A brief trial with Thai Premier League club Army United ended with the club needing an Asian visa player instead. Kelly did not sign for another club after the passing of both parents in March. Having missed the transfer windows in Asia, he returned to New Zealand.

===New Zealand===
Kelly returned to Cashmere Technical for the New Zealand 2013 winter season, playing his part in the club winning the Mainland Premier League in 2013, 2014, 2015 and 2016, the English Cup in 2013, 2014, 2015 and 2016, the South Island Championship in 2013, 2014 and 2015 and the New Zealand FA Chatham Cup 2013, scoring in the final and repeating winning the Chatham Cup in 2014 with Cashmere Technical, with Kelly awarded the Jack Batty memorial trophy for the games most valuable player.
Kelly had spent 2004-2007 at Woolston Technical (Cashmere Technical) and then from 2013 to 2017, having been club captain and head coach while achieving multiple individual awards for Players Player of the Year, Top Goal Scorer and Player of the Year in over 250 appearances.

In October 2013, Kelly returned to Canterbury United for the 2013/14 New Zealand ASB Premiership

Kelly represented Puaikura FC of the Cook Islands in the Oceania Champions League 2014/15 preliminary tournament, scoring 2 goals before returning to Canterbury United for 2014/15 ASB Premiership.
Kelly signed with Southern United for the 2015/2016 ASB Premiership

===Coaching career===
Kelly began his coaching career with the Glasgow Rangers Youth teams while still a player at the club before becoming a consultant coach for the Scottish FA in 2001 until 2004.

In 2007, Kelly was named Woolston Technicals (Cashmere Technical FC) head coach, finishing third in the Mainland Premier League, winning the English Cup and the New Zealand u19 National Tournament before returning briefly as head coach in the 2008 season.
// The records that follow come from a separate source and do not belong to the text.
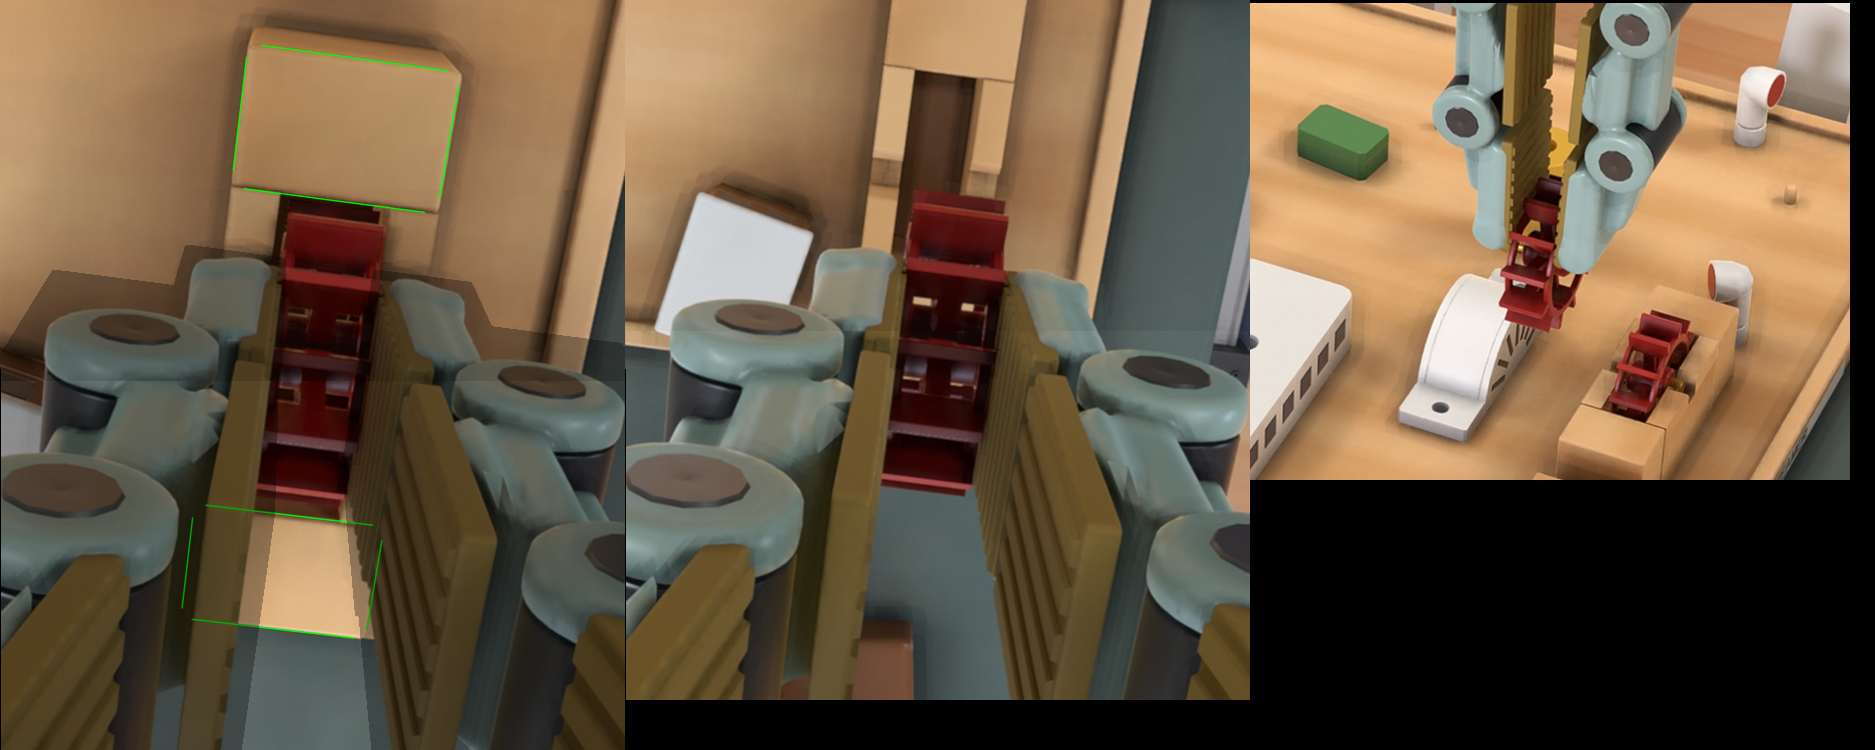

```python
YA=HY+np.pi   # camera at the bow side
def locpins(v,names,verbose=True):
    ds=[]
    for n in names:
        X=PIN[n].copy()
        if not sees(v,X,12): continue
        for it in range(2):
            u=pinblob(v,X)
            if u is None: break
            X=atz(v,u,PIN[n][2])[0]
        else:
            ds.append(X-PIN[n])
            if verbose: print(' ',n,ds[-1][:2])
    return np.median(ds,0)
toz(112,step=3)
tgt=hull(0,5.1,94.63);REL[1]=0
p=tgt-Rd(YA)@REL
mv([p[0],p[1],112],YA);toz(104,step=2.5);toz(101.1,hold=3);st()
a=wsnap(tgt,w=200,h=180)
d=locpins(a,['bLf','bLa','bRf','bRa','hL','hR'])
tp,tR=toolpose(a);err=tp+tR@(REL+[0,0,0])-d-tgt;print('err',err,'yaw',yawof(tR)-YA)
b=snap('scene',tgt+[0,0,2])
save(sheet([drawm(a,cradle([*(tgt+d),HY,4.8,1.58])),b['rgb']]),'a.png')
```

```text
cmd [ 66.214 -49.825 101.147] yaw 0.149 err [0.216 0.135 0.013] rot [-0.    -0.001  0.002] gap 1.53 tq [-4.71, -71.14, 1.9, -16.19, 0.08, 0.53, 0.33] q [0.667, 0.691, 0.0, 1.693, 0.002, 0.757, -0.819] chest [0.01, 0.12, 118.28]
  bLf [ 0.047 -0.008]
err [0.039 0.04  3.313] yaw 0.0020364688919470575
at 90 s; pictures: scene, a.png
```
Kelly was named assistant player-coach of New Zealand National League team Otago United FC (Southern United FC) for the 2009-2010 season and returned to coaching in 2019 as Halswell United's head coach and winning the Canterbury League Championship in 2020 in an undefeated season and gaining promotion to the newly formed New Zealand Football National League for 2021 (Southern Zone).
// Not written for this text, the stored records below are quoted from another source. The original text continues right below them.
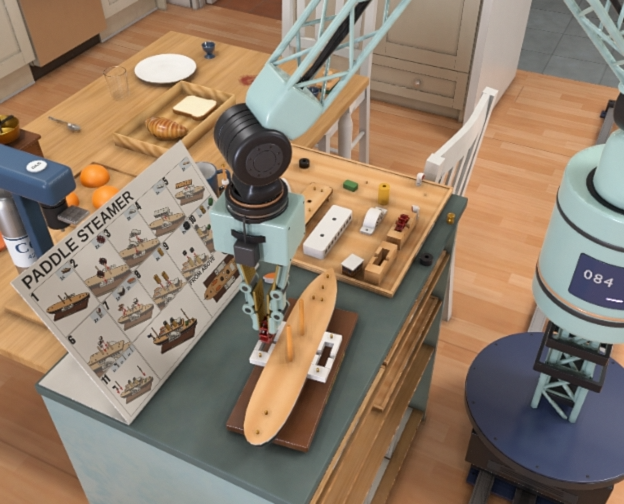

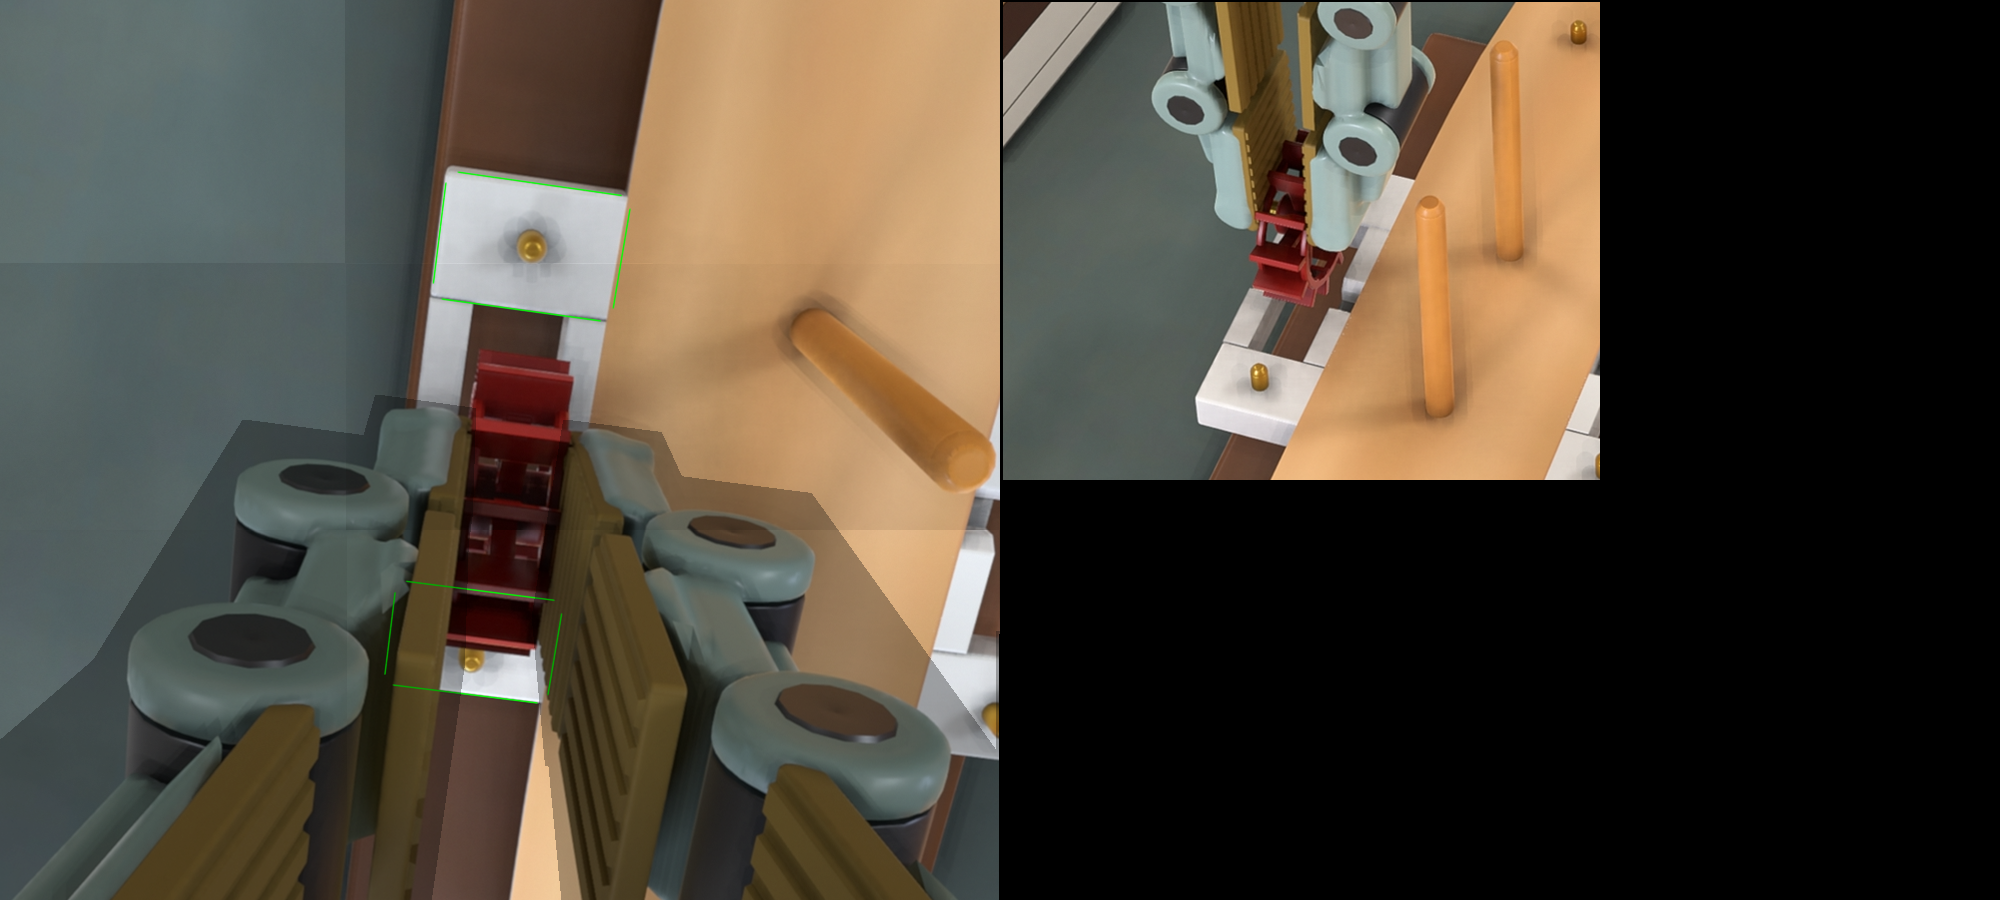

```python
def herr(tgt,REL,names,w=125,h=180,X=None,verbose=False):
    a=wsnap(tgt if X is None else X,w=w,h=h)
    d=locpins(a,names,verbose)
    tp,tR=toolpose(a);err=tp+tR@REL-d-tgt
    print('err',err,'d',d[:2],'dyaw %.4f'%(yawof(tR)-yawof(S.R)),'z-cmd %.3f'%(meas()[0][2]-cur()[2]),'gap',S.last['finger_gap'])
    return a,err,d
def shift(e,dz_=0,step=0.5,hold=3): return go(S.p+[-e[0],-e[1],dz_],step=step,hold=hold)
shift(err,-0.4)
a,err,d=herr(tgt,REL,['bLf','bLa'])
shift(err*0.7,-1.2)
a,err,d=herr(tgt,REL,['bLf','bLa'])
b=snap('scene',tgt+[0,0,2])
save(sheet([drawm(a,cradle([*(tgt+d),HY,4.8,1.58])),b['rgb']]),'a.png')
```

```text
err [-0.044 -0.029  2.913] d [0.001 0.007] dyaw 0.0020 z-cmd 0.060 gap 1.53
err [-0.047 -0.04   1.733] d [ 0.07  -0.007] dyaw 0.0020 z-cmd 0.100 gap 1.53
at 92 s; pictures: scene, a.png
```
In 2022 Kelly accepted the role as technical director of Australian National Premier League club Eastern Suburbs FC based in Brisbane.

==International career==
Kelly represented Scotland at U16–U20 level, making his debut against Northern Ireland in Belfast in 1996.

He was part of the Scotland squad for the 1998 UEFA European Under-16 Football Championship held in Scotland in 1998.

Following a 1–1 draw with holders Spain, 0–0 against the eventual winners the Republic of Ireland and a 2–0 defeat to Finland, Scotland were eliminated from the tournament.

Kelly also played in qualifying rounds for the 2000 World Cup and friendly games.